There is also concern that the economics of 3G networks don't pencil out in Asia. For one thing, the potential return is smaller because the average Asian isn't as wealthy as the average European. Bids in Europe were driven by competition between cellular-industry giants such as Vodaphone that are vying to be the first to create a pan-European network. Although Singapore Telecom and a partnership between Australia's Telstra and Pacific Century CyberWorks of Hong Kong have multi-country aspirations in Asia, they don't have the borrowing power of Western counterparts.

High up-front investment requirements combined with uncertainty about what types of wireless multimedia services customers will want "are valid reasons for operators to be very cautious" when paying for licenses, according to a Lehman Brothers report. In some countries, at least, prices can't spin out of control. In China, where telecommunications remain highly regulated, licenses are expected to be handed directly to incumbent carriers, including China Mobile. Malaysia has also said the government will hand-pick domestic players for licenses.

While license fees charged by governments conducting beauty contests may be lower, the process introduces risk of another sort — government meddling. In South Korea, the country's three incumbent carriers, SK Telecom, KT Freetel, and LG Telecom, are already the defacto winners of three licenses. But the government, in an effort to protect Samsung Electronics, the country's largest electronics equipment manufacturer, has thrown an interesting twist into bid proposals due this week by pressuring the chosen to adopt a 3G technology not to their liking.

The winning trio want to use a third-generation technology called W-CDMA "because it will be the standard for 80% of the world market," says Lee Jung Sik, vice president for LG's bidding unit. Samsung spent millions of dollars developing products based on a 3G variant known as CDMA2000. If a Korean service provider does not choose that as a platform, Samsung's ability to market its next-generation telecom products overseas will be hampered, says Eric Hong, Samsung executive vice president for marketing.

Despite previous assurances that there would be no technology restrictions, the government on Oct. 10 decided to change the bid criteria. "They are forcing at least one applicant to choose CDMA2000 regardless of its preference," says Lee Daesik, telecom analyst for Samsung Securities. One will build a network with a technology that customers may ultimately shun.

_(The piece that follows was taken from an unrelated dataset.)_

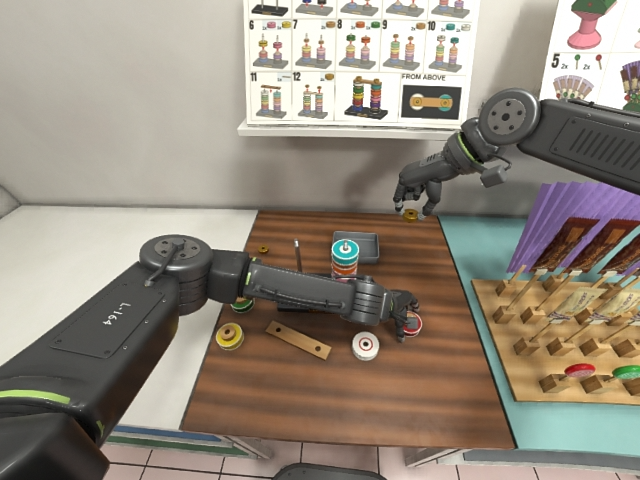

For many carriers, it may be best to delay 3G introduction until markets are better understood. SK Telecom recently launched an interim mobile technology that offers some benefits of 3G at about half the cost. Transmission rates for so-called "2.5G" networks are slower — about 144 kilobits per second compared with up to 2 gigabits per second for 3G. But 2.5G systems still transfer data at more than twice the rate of dial-up Internet modems found in homes. That's fast enough to develop and market-test new mobile services. "We must have adequate content when we start 3G," says Lee of LG, which like SK Telecom plans to offer 2.5G. By introducing the interim system now, "we are encouraging content providers to be bold and creative in content design. Otherwise, there will be no difference between 2G, 2.5G and 3G for the user. He'll just use his handset for voice communications." For carriers hoping the shift to high-speed mobile networks will shore up profits, that would be the worst possible outcome.